Острота была невыносима. Но всем тоном своим и выражением лица, полного, чисто выбритого, умного, дядя ставил огромную дистанцию между собой и пошлостью своих слов. Потом, тотчас же, он сократил эту дистанцию.
— Мне бы ничего не стоило арестовать тебя, — промолвил он. — Ты мне весьма подозрителен.
Племянник молчал.
Когда он подошел к подъезду широкого, коренастого дома, в котором жил дядя, он не знал, чем кончится его риск. Но ему после очередной неудачи некуда было деваться. Дядю он берег на крайний случай, и этот случай пришел. Он знал, что дядя живет холостяком, но все-таки у него могли оказаться гости. Тогда он не назовет себя и уйдет, спросив для отговорки доктора, например, и вежливо извинившись за ошибку. Но дядя оказался один, и горничная, открывшая дверь, разговора слышать не может. Дядя служил инженером на одном из ленинградских заводов. Прежний владелец завода очень любил и ценил его. Большевики, тоже, кажется, ценят, но относятся настороженно.

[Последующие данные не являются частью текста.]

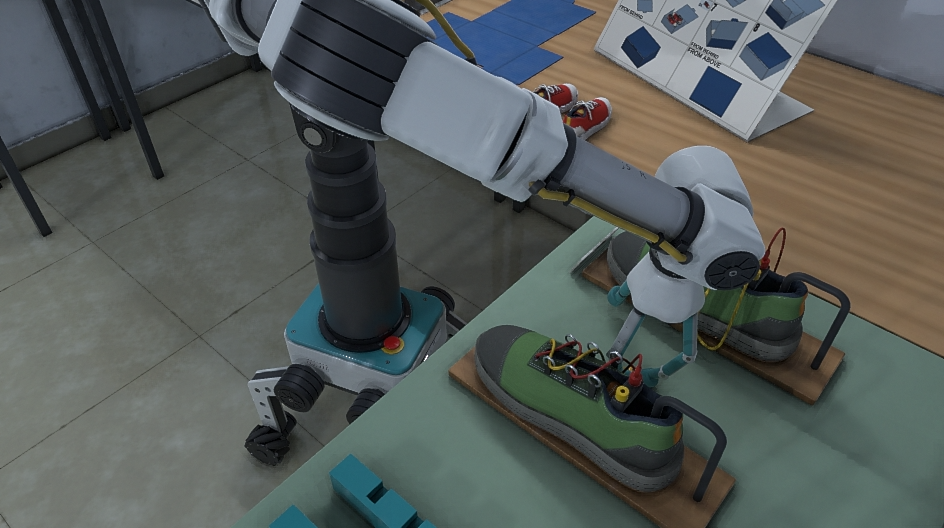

Молчание продолжалось долго.
Племянник соображал уже, как незаметно вынуть револьвер из кармана и наставить на дядю, когда тот сказал:
— Успокойся. Отправляйся в свою экспедицию. Я не знаю, в какой ты был научной командировке. Просто ты явился из провинции, лучше — из Азии, и мне в голову не пришло, кто ты такой на самом деле. И цени: далеко не всякий инженер поступил бы так гуманно, как я, даже и по отношению к племяннику. Времена теперь строгие, и так врываться к человеку, с которым ты много лет не видался, я тебе не рекомендую. Но ты просто обманул меня, поймал на родственных чувствах, и я поверил, что ты — научный работник.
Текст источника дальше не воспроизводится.